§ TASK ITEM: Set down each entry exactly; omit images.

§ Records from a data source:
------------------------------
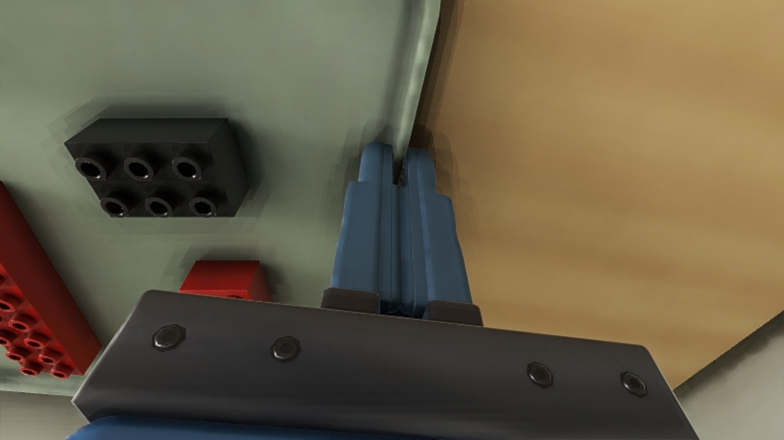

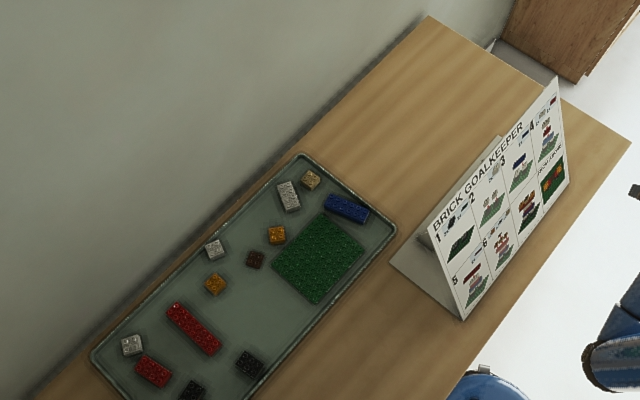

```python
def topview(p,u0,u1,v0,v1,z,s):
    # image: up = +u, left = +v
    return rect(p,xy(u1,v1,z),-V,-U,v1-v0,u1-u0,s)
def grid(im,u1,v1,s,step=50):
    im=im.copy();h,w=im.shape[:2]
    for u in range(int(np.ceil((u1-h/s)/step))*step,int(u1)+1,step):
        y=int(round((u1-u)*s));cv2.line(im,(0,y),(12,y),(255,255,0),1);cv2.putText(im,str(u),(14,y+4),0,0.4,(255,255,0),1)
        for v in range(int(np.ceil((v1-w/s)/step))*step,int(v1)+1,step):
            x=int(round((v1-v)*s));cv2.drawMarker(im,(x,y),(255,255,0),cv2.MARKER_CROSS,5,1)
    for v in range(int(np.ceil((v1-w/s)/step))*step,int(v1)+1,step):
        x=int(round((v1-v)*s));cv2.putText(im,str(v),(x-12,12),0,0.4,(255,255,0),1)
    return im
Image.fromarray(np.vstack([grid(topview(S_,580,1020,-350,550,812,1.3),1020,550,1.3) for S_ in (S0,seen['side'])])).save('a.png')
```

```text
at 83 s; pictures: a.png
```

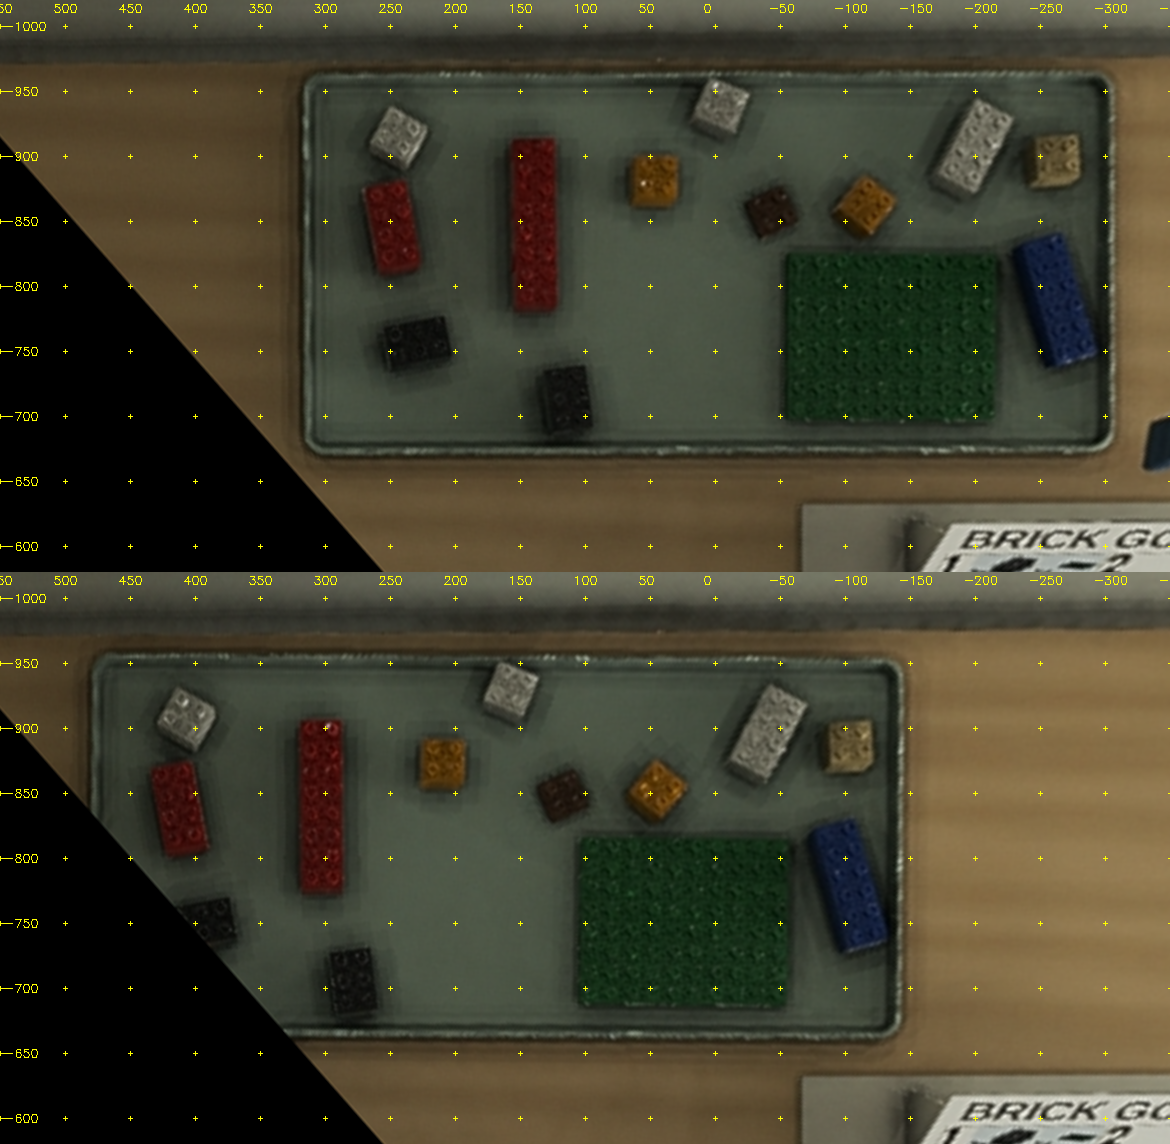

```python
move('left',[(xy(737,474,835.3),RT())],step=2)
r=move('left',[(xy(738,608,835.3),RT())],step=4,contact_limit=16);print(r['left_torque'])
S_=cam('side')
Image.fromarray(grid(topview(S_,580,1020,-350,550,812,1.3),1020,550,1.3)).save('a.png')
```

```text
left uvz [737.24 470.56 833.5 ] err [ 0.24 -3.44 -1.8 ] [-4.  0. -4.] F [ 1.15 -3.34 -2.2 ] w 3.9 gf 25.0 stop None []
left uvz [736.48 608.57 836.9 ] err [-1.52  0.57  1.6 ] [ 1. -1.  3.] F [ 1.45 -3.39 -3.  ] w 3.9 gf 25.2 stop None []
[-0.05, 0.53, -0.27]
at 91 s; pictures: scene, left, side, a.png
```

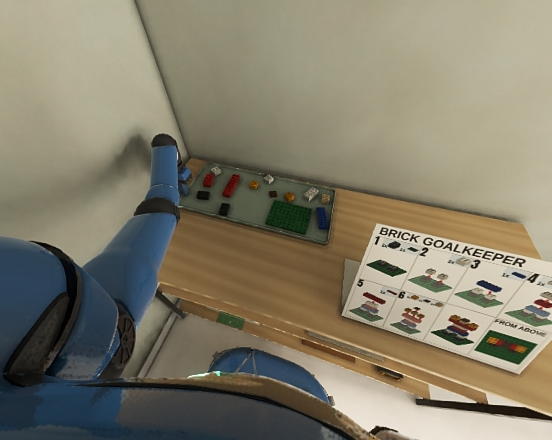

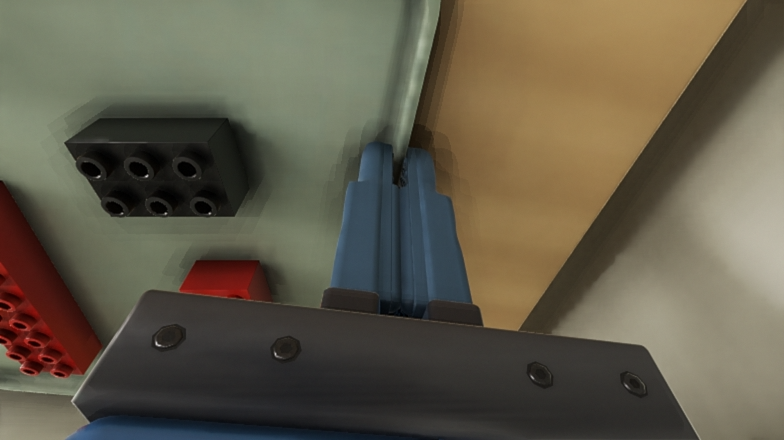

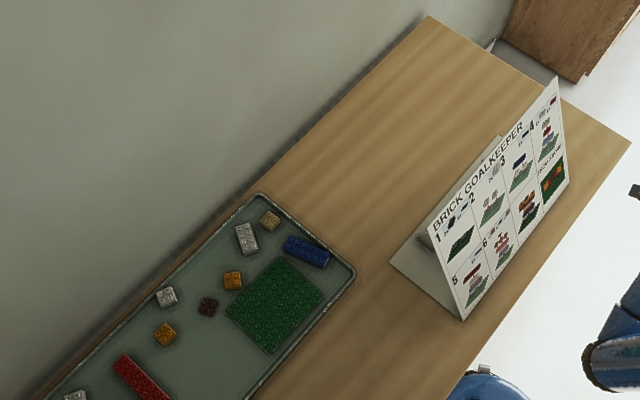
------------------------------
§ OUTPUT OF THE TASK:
```python
def topview(p,u0,u1,v0,v1,z,s):
    # image: up = +u, left = +v
    return rect(p,xy(u1,v1,z),-V,-U,v1-v0,u1-u0,s)
def grid(im,u1,v1,s,step=50):
    im=im.copy();h,w=im.shape[:2]
    for u in range(int(np.ceil((u1-h/s)/step))*step,int(u1)+1,step):
        y=int(round((u1-u)*s));cv2.line(im,(0,y),(12,y),(255,255,0),1);cv2.putText(im,str(u),(14,y+4),0,0.4,(255,255,0),1)
        for v in range(int(np.ceil((v1-w/s)/step))*step,int(v1)+1,step):
            x=int(round((v1-v)*s));cv2.drawMarker(im,(x,y),(255,255,0),cv2.MARKER_CROSS,5,1)
    for v in range(int(np.ceil((v1-w/s)/step))*step,int(v1)+1,step):
        x=int(round((v1-v)*s));cv2.putText(im,str(v),(x-12,12),0,0.4,(255,255,0),1)
    return im
Image.fromarray(np.vstack([grid(topview(S_,580,1020,-350,550,812,1.3),1020,550,1.3) for S_ in (S0,seen['side'])])).save('a.png')
```

```text
at 83 s; pictures: a.png
```


```python
move('left',[(xy(737,474,835.3),RT())],step=2)
r=move('left',[(xy(738,608,835.3),RT())],step=4,contact_limit=16);print(r['left_torque'])
S_=cam('side')
Image.fromarray(grid(topview(S_,580,1020,-350,550,812,1.3),1020,550,1.3)).save('a.png')
```

```text
left uvz [737.24 470.56 833.5 ] err [ 0.24 -3.44 -1.8 ] [-4.  0. -4.] F [ 1.15 -3.34 -2.2 ] w 3.9 gf 25.0 stop None []
left uvz [736.48 608.57 836.9 ] err [-1.52  0.57  1.6 ] [ 1. -1.  3.] F [ 1.45 -3.39 -3.  ] w 3.9 gf 25.2 stop None []
[-0.05, 0.53, -0.27]
at 91 s; pictures: scene, left, side, a.png
```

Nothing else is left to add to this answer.